The analysis of cells underpins the study of many biological and medical fields, including immunology, genetics, pharmaceuticals and biofuel research. Part of that analysis requires accurately sorting the myriads of microscopic cells that make up a sample.
At a recent symposium at the University of Tokyo, researchers from the university and other centres in Japan and the United States discussed the development of a breakthrough technology that harnesses artificial intelligence to provide cell sorting that is both specific and speedy.
Detailed and fast
Conventional cell-sorting methods rely on two approaches. The more traditional one employs a microscope to investigate individual cells, and pick out relevant ones with a pipette. While highly accurate, this method is time consuming and inefficient. The other approach is fluorescence-activated cell sorting, a type of flow cytometry developed in the 1970s that sorts cells automatically based on their fluorescence and light-scattering properties. Although much faster than optical microscopy, it cannot distinguish single cells from aggregates, nor can it identify cells based on features such as their shape and internal structure.
Intelligent image-activated cell sorting (iIACS) combines the best aspects of the two conventional approaches, achieving detailed cell analysis with a high-throughput automated system, researchers told the Planned Serendipity symposium, held on 9 November 2018.
“We wanted to create a cell-selection tool that can produce high-resolution data at high throughput,” Keisuke Goda, a professor in the Department of Chemistry at the university’s Graduate School of Science, told delegates. “It would be like a web search engine, but for cells. That was the goal of this research.”
“The technology is highly versatile and expected to enable machine-based scientific discovery in biological, pharmaceutical, and medical sciences,” Goda and his 50 co-authors wrote in a Cell paper published in August (Nitta et al. Intelligent image-activated cell sorting. Cell 175, 266–276; 2018). The research, supported by the Council for Science, Technology, and Innovation (CSTI; Cabinet Office, Government of Japan), was operated by the Japan Science and Technology Agency, where Goda is a programme manager for ImPACT, which aims to foster disruptive innovations. Conceived 10 years ago and funded by the CSTI in 2014, the iIACS project involved 200 researchers from more than 10 fields and 20-plus institutions.

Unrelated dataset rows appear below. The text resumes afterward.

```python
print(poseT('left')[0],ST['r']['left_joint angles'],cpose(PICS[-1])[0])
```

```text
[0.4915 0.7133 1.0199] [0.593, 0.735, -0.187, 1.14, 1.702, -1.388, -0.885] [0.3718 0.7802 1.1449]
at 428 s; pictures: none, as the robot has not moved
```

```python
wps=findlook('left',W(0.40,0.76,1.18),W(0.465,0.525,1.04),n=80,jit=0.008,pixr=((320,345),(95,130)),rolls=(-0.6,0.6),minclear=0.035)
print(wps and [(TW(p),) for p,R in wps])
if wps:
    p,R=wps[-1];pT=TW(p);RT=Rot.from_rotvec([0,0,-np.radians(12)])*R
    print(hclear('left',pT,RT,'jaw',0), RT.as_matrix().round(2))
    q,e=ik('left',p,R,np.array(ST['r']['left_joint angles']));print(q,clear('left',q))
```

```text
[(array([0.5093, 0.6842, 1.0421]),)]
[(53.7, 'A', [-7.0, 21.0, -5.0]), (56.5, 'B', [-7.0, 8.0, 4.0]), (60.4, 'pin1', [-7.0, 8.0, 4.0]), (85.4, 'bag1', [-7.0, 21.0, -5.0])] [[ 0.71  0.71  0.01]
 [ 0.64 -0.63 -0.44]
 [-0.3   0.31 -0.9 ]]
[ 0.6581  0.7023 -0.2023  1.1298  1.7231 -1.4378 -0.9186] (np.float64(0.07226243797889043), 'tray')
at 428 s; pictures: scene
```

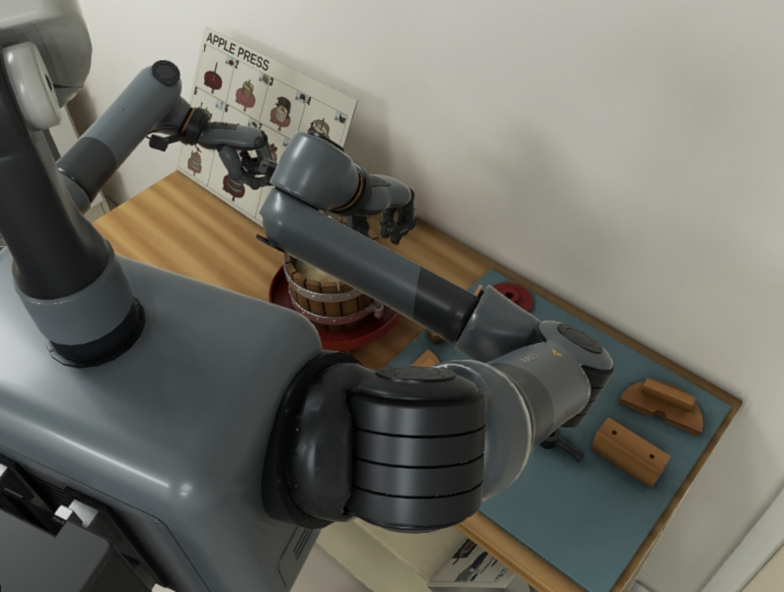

The iIACS can image and sort various cell types, including microalgal, human blood and cancer cells, and it features three-colour imaging in high-speed flow of cells ranging in size from 3 to 30 micrometres.
In an overview of the platform, Goda and several of his co-authors described how iIACS incorporates various technologies to produce results. A mixture of cells can be imaged one by one with a frequency-division multiplexing microscope, analysed in real time by an intelligent processor incorporating deep-learning algorithms, and classified so that target cells are isolated. At the heart of the platform is a microfluidic chip that incorporates a three-dimensional hydrodynamic focuser, an acoustic focuser and a push–pull cell sorter. The iIACS platform can process about 100 cells or cell aggregates a second and has a sorting purity of 99%. Several of the study co-authors involved in the underlying technologies of iIACS spoke at the symposium, including Hideharu Mikami, an assistant professor at the University of Tokyo’s Department of Chemistry, who said, “We’ve realized the best confocal fluorescence imaging in the world using frequency-division multiplexing microscopy, with a record-high 16,000 frames per second.”
A quantum leap in speed
“Just as the Rosetta Stone described the same concept in hieroglyphics, demotic and ancient Greek, iIACS can be a Rosetta Stone for single-cell biology, covering microscopy, flow cytometry and gene analysis,” said Nao Nitta, an ImPACT associate programme manager. Nitta is also founder and president of a startup founded to commercialize the iIACS technology.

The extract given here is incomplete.